Harnessing machine learning to reduce risk

A legal change required a huge contract estate to be reviewed fast. We combined human and artificial intelligence to complete the task quickly and accurately - even 'teaching' the AI to work in different languages

When a European government passed a law to tackle bribery and corruption in the healthcare sector, we were called in to advise a leading player on its potential exposure. The legislation created two new criminal offences and extended the scope of criminal liabilities to cover the undue provision of benefits to all healthcare professionals.

Our client had 90,000 pages of distribution contracts that needed to be reviewed. Many had ‘evergreen’ provisions, which meant they were automatically renewed each year, and with criminal liabilities potentially attaching to all agreements concluded after the law was passed, it was vital to identify and amend as quickly as possible those that presented a risk.

Combining human and artificial intelligence

The sheer volume of the agreements – and the variation in the data they contained (there were multiple different formats and many contained provisions amended by hand) – would have taken too long to review manually. We chose therefore to employ an innovative combination of human and artificial intelligence.

Our lawyers reviewed the contracts to identify the relevant ‘boilerplate’ and individual provisions that might trigger a breach and then used a cutting-edge software platform to extract them into a tailor-made report for individual review by lawyers.

Teaching algorithms different languages

Over time we taught the system’s machine-learning algorithms (initially configured to work only in English) to identify the potentially risky provisions in the relevant language. We also trained the system to distinguish between 20 types of agreement, and to extract data such as the parties to each contract and its term length and start date. 

The review of the first 4,000 contracts took less than three months.
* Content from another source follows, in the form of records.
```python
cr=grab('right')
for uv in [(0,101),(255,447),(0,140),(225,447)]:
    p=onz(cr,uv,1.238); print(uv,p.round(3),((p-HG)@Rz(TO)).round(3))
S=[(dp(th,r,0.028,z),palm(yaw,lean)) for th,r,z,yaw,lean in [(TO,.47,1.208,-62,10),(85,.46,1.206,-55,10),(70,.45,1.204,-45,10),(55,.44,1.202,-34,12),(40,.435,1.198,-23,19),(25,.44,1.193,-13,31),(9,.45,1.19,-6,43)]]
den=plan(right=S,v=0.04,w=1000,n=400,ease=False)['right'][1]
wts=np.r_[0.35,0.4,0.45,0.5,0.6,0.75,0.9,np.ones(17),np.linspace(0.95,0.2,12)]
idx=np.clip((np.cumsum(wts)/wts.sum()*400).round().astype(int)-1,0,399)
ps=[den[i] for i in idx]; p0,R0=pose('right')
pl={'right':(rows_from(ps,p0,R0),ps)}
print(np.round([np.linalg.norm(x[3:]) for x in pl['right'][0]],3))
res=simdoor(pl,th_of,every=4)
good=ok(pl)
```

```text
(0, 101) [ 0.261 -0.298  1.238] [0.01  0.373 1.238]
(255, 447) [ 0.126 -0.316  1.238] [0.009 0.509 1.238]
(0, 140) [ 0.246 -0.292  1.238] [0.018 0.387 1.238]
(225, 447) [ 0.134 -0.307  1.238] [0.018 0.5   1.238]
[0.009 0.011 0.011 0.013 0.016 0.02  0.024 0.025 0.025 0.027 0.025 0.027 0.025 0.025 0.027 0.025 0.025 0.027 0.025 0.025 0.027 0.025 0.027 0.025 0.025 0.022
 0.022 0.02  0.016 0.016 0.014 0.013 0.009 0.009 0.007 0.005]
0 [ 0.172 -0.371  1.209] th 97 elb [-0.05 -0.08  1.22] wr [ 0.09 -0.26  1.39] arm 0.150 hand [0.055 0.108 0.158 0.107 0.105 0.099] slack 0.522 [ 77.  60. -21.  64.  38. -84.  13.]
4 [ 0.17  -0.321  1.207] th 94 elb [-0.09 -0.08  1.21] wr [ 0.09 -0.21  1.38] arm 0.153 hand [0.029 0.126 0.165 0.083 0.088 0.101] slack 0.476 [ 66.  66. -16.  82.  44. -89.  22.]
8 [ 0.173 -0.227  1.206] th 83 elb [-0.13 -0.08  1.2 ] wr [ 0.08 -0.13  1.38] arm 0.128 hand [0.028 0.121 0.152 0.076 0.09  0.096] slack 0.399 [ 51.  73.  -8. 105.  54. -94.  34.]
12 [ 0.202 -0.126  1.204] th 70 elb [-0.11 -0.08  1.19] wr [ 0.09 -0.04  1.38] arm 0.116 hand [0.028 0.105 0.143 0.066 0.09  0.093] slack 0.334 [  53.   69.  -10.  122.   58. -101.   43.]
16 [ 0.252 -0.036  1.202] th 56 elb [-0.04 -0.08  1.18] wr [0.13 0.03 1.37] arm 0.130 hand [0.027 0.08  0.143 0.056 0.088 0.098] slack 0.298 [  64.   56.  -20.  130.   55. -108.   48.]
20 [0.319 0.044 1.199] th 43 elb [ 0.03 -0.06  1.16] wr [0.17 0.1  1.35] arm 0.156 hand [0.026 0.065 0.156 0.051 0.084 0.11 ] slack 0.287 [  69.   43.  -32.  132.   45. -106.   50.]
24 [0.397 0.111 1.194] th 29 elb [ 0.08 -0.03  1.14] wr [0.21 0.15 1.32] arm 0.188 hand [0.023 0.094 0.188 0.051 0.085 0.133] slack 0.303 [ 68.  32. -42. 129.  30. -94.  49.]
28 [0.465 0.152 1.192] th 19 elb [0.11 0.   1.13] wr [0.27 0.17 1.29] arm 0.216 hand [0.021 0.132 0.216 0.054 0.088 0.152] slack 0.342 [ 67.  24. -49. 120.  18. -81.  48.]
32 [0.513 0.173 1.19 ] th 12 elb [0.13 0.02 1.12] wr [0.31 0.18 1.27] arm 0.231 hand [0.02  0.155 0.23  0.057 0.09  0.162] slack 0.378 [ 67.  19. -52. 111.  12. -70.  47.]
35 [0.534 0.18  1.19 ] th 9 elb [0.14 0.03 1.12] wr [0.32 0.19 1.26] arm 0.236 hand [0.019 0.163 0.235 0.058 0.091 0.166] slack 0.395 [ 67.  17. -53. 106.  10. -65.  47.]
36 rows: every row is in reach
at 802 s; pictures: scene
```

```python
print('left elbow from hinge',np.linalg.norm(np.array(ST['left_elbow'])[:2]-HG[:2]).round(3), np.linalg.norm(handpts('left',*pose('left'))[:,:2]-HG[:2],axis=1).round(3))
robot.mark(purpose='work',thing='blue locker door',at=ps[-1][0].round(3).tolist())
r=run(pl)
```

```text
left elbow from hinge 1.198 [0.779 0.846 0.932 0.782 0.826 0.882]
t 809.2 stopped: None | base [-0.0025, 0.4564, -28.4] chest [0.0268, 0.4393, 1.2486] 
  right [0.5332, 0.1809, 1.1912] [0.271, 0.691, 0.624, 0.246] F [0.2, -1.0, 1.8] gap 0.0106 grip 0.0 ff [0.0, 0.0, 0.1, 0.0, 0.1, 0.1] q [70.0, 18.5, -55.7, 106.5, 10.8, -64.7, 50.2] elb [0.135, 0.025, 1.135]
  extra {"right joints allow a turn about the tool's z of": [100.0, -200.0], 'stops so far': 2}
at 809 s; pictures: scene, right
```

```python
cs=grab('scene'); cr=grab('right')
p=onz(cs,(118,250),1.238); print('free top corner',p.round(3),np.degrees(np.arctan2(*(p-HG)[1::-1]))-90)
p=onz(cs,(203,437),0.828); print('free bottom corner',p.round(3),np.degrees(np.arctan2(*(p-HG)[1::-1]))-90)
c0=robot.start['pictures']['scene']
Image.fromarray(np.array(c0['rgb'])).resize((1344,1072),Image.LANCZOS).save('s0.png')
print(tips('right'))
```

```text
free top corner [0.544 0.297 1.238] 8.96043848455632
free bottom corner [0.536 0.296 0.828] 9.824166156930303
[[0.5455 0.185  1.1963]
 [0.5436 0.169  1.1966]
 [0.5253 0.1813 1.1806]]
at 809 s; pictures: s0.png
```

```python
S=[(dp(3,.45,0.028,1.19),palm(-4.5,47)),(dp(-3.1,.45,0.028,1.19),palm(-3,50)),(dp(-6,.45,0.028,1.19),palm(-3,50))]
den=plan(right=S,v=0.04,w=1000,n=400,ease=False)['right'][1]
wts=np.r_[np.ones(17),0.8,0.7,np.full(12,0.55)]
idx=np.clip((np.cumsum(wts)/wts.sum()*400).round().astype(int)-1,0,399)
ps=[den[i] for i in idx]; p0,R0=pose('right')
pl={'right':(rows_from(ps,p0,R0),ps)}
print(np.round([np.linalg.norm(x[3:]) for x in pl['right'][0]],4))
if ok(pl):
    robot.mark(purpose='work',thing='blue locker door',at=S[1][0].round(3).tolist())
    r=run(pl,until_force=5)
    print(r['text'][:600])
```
We were able to categorise and prioritise the unorganised dataset very quickly, allocate contracts to reviewers and run real-time analytics to provide the client with a clear picture of its exposure. 

We have applied the same approach to teach the algorithm to work in other languages. We have also worked with the software’s developers, Kira Systems, to use the outputs from the review to deliver what is effectively a contract management system that will significantly reduce our client’s future risk. The company can now, for example, identify all agreements with potentially problematic provisions, organise and distribute them according to remediation needs and prioritise the necessary amendments.